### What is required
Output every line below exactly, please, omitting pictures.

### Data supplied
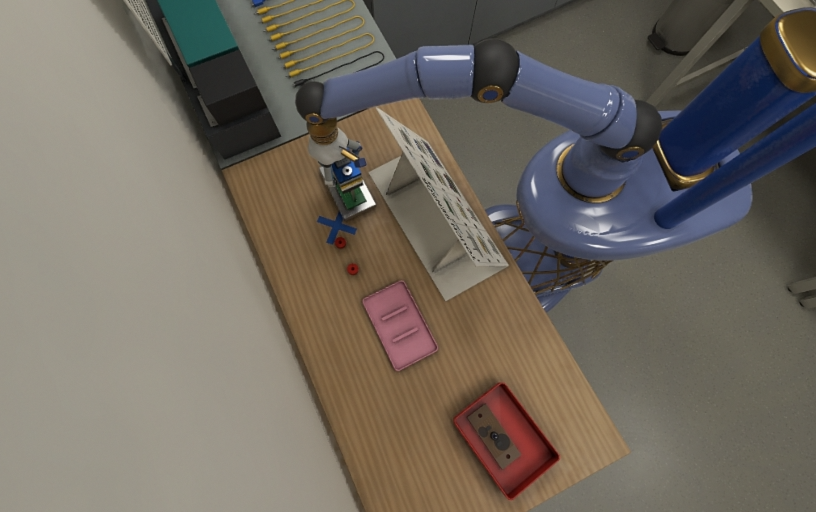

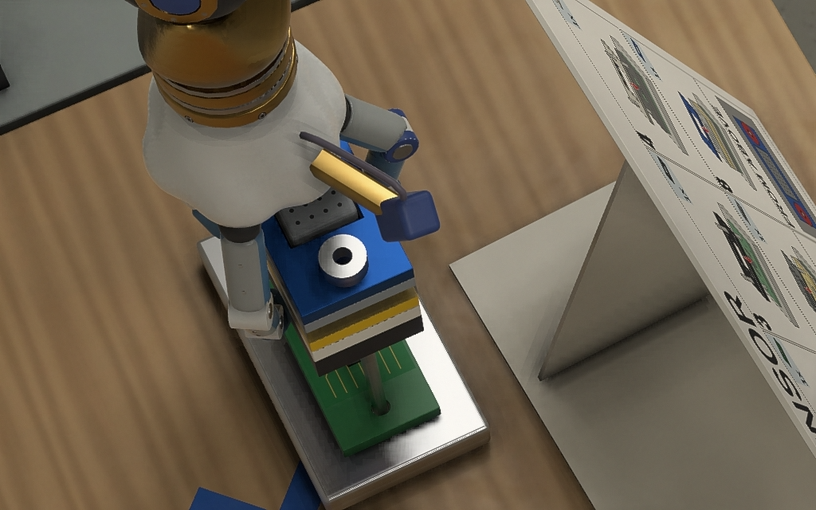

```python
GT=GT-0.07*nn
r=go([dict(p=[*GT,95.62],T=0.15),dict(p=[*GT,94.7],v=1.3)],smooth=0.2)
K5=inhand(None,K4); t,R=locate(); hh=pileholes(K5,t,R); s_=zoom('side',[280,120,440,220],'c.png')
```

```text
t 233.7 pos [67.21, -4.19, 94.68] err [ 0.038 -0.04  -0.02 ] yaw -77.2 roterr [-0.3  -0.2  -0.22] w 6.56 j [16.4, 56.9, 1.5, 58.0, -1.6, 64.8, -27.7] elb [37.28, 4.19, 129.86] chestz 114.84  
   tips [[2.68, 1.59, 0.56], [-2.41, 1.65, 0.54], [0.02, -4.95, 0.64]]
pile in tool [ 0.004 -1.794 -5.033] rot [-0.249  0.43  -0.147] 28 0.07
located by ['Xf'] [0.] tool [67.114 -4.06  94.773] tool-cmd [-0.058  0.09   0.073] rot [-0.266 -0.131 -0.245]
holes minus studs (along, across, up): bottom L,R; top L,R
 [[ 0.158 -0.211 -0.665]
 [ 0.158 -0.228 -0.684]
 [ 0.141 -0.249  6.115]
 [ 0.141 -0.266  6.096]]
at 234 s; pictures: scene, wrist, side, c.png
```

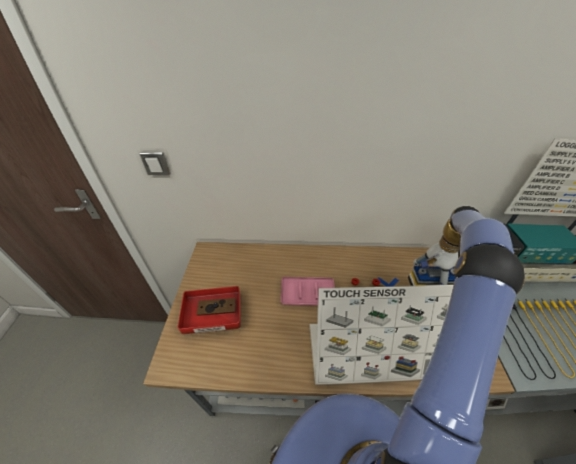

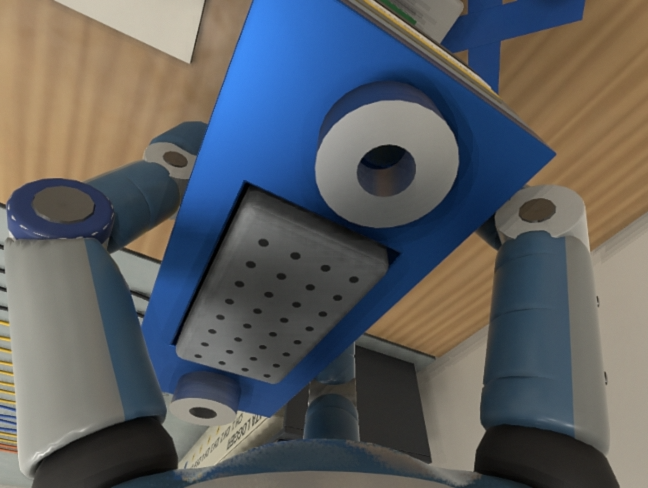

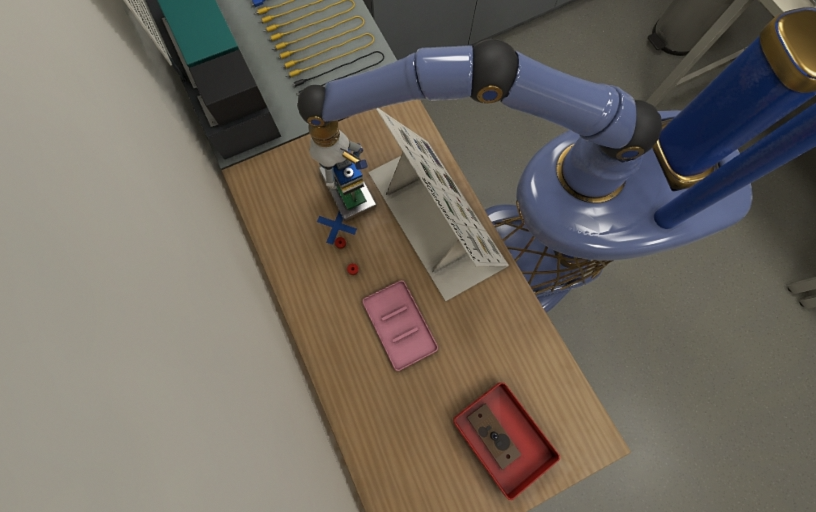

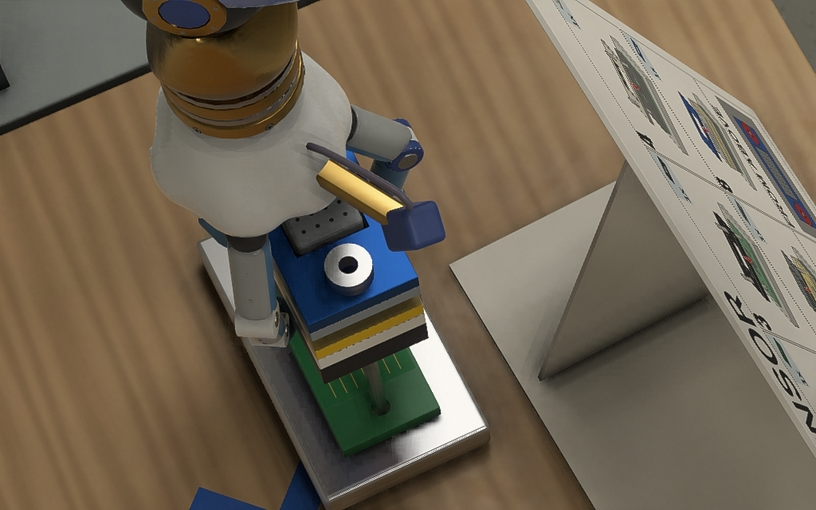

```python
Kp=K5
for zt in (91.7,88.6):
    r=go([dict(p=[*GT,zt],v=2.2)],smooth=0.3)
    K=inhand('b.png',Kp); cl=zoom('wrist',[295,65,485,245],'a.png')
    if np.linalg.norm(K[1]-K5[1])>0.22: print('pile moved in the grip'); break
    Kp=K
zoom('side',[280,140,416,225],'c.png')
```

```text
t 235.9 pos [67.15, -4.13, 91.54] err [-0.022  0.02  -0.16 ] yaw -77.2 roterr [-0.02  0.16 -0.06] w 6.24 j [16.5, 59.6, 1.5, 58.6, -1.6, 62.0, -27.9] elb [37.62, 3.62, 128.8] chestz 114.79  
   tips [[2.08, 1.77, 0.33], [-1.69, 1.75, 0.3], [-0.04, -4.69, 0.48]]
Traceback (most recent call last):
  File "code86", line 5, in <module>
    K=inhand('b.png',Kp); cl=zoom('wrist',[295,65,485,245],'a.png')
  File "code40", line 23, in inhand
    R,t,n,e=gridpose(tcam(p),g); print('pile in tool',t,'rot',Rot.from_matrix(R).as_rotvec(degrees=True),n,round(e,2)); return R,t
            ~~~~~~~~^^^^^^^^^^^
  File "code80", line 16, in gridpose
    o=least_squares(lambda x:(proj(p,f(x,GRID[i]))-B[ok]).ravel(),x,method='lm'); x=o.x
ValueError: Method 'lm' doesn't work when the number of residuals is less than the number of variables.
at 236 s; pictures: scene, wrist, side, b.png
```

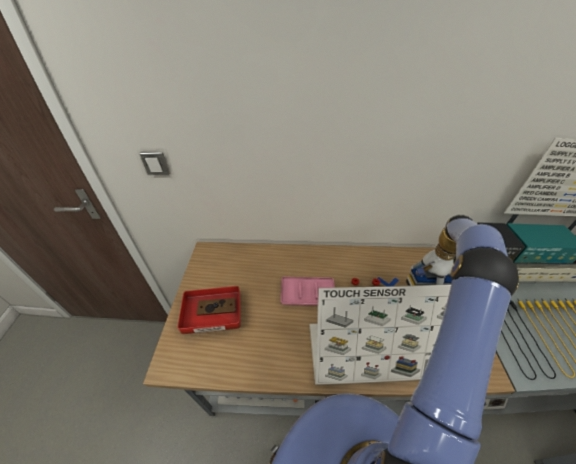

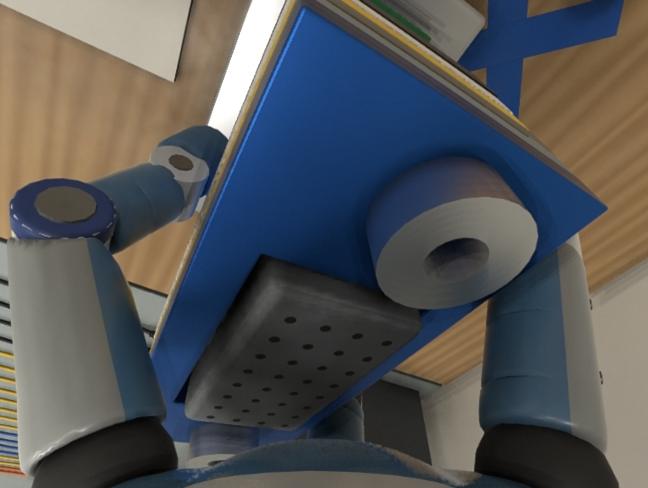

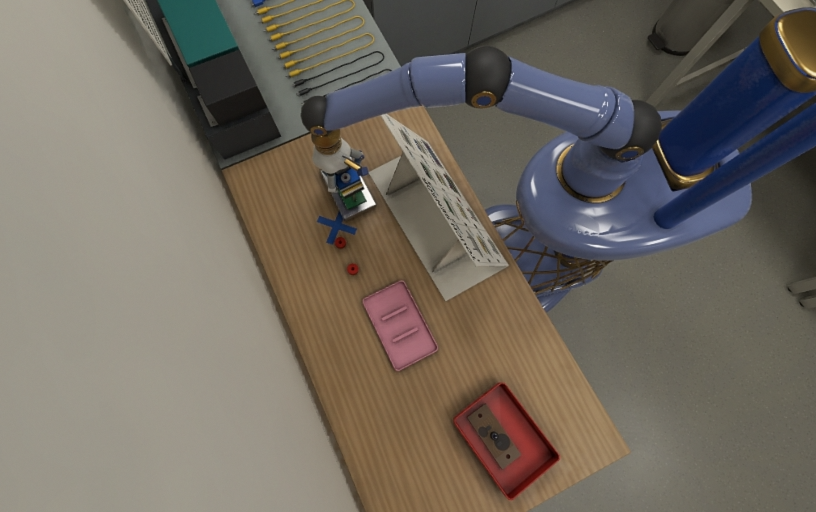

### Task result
```python
GT=GT-0.07*nn
r=go([dict(p=[*GT,95.62],T=0.15),dict(p=[*GT,94.7],v=1.3)],smooth=0.2)
K5=inhand(None,K4); t,R=locate(); hh=pileholes(K5,t,R); s_=zoom('side',[280,120,440,220],'c.png')
```

```text
t 233.7 pos [67.21, -4.19, 94.68] err [ 0.038 -0.04  -0.02 ] yaw -77.2 roterr [-0.3  -0.2  -0.22] w 6.56 j [16.4, 56.9, 1.5, 58.0, -1.6, 64.8, -27.7] elb [37.28, 4.19, 129.86] chestz 114.84  
   tips [[2.68, 1.59, 0.56], [-2.41, 1.65, 0.54], [0.02, -4.95, 0.64]]
pile in tool [ 0.004 -1.794 -5.033] rot [-0.249  0.43  -0.147] 28 0.07
located by ['Xf'] [0.] tool [67.114 -4.06  94.773] tool-cmd [-0.058  0.09   0.073] rot [-0.266 -0.131 -0.245]
holes minus studs (along, across, up): bottom L,R; top L,R
 [[ 0.158 -0.211 -0.665]
 [ 0.158 -0.228 -0.684]
 [ 0.141 -0.249  6.115]
 [ 0.141 -0.266  6.096]]
at 234 s; pictures: scene, wrist, side, c.png
```





```python
Kp=K5
for zt in (91.7,88.6):
    r=go([dict(p=[*GT,zt],v=2.2)],smooth=0.3)
    K=inhand('b.png',Kp); cl=zoom('wrist',[295,65,485,245],'a.png')
    if np.linalg.norm(K[1]-K5[1])>0.22: print('pile moved in the grip'); break
    Kp=K
zoom('side',[280,140,416,225],'c.png')
```

```text
t 235.9 pos [67.15, -4.13, 91.54] err [-0.022  0.02  -0.16 ] yaw -77.2 roterr [-0.02  0.16 -0.06] w 6.24 j [16.5, 59.6, 1.5, 58.6, -1.6, 62.0, -27.9] elb [37.62, 3.62, 128.8] chestz 114.79  
   tips [[2.08, 1.77, 0.33], [-1.69, 1.75, 0.3], [-0.04, -4.69, 0.48]]
Traceback (most recent call last):
  File "code86", line 5, in <module>
    K=inhand('b.png',Kp); cl=zoom('wrist',[295,65,485,245],'a.png')
  File "code40", line 23, in inhand
    R,t,n,e=gridpose(tcam(p),g); print('pile in tool',t,'rot',Rot.from_matrix(R).as_rotvec(degrees=True),n,round(e,2)); return R,t
            ~~~~~~~~^^^^^^^^^^^
  File "code80", line 16, in gridpose
    o=least_squares(lambda x:(proj(p,f(x,GRID[i]))-B[ok]).ravel(),x,method='lm'); x=o.x
ValueError: Method 'lm' doesn't work when the number of residuals is less than the number of variables.
at 236 s; pictures: scene, wrist, side, b.png
```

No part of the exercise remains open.